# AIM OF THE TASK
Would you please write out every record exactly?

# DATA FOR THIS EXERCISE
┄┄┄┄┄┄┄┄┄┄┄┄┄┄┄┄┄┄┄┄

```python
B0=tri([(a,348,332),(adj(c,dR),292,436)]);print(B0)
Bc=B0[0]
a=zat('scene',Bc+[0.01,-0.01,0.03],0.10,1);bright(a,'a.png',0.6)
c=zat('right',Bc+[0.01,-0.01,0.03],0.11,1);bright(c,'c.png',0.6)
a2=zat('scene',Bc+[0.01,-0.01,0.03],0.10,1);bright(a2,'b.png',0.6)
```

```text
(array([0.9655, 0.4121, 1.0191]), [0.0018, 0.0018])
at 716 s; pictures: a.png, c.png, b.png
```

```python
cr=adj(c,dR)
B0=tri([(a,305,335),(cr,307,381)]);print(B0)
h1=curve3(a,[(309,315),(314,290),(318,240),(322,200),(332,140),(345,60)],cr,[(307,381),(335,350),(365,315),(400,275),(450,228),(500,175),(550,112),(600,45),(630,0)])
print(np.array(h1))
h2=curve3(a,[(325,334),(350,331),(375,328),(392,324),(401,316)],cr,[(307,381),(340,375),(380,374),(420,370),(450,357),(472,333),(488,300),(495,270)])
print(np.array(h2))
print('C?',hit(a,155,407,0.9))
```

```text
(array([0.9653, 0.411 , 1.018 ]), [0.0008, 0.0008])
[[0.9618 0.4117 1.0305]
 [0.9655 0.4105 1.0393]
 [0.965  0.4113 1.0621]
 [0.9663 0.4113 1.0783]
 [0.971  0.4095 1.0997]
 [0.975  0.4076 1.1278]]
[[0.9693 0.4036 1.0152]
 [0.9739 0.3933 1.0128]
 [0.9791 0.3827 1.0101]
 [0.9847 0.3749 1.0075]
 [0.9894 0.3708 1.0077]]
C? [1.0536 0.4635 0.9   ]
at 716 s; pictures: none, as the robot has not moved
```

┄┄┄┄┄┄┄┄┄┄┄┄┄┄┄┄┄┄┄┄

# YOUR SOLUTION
```python
B0=tri([(a,348,332),(adj(c,dR),292,436)]);print(B0)
Bc=B0[0]
a=zat('scene',Bc+[0.01,-0.01,0.03],0.10,1);bright(a,'a.png',0.6)
c=zat('right',Bc+[0.01,-0.01,0.03],0.11,1);bright(c,'c.png',0.6)
a2=zat('scene',Bc+[0.01,-0.01,0.03],0.10,1);bright(a2,'b.png',0.6)
```

```text
(array([0.9655, 0.4121, 1.0191]), [0.0018, 0.0018])
at 716 s; pictures: a.png, c.png, b.png
```

```python
cr=adj(c,dR)
B0=tri([(a,305,335),(cr,307,381)]);print(B0)
h1=curve3(a,[(309,315),(314,290),(318,240),(322,200),(332,140),(345,60)],cr,[(307,381),(335,350),(365,315),(400,275),(450,228),(500,175),(550,112),(600,45),(630,0)])
print(np.array(h1))
h2=curve3(a,[(325,334),(350,331),(375,328),(392,324),(401,316)],cr,[(307,381),(340,375),(380,374),(420,370),(450,357),(472,333),(488,300),(495,270)])
print(np.array(h2))
print('C?',hit(a,155,407,0.9))
```

```text
(array([0.9653, 0.411 , 1.018 ]), [0.0008, 0.0008])
[[0.9618 0.4117 1.0305]
 [0.9655 0.4105 1.0393]
 [0.965  0.4113 1.0621]
 [0.9663 0.4113 1.0783]
 [0.971  0.4095 1.0997]
 [0.975  0.4076 1.1278]]
[[0.9693 0.4036 1.0152]
 [0.9739 0.3933 1.0128]
 [0.9791 0.3827 1.0101]
 [0.9847 0.3749 1.0075]
 [0.9894 0.3708 1.0077]]
C? [1.0536 0.4635 0.9   ]
at 716 s; pictures: none, as the robot has not moved
```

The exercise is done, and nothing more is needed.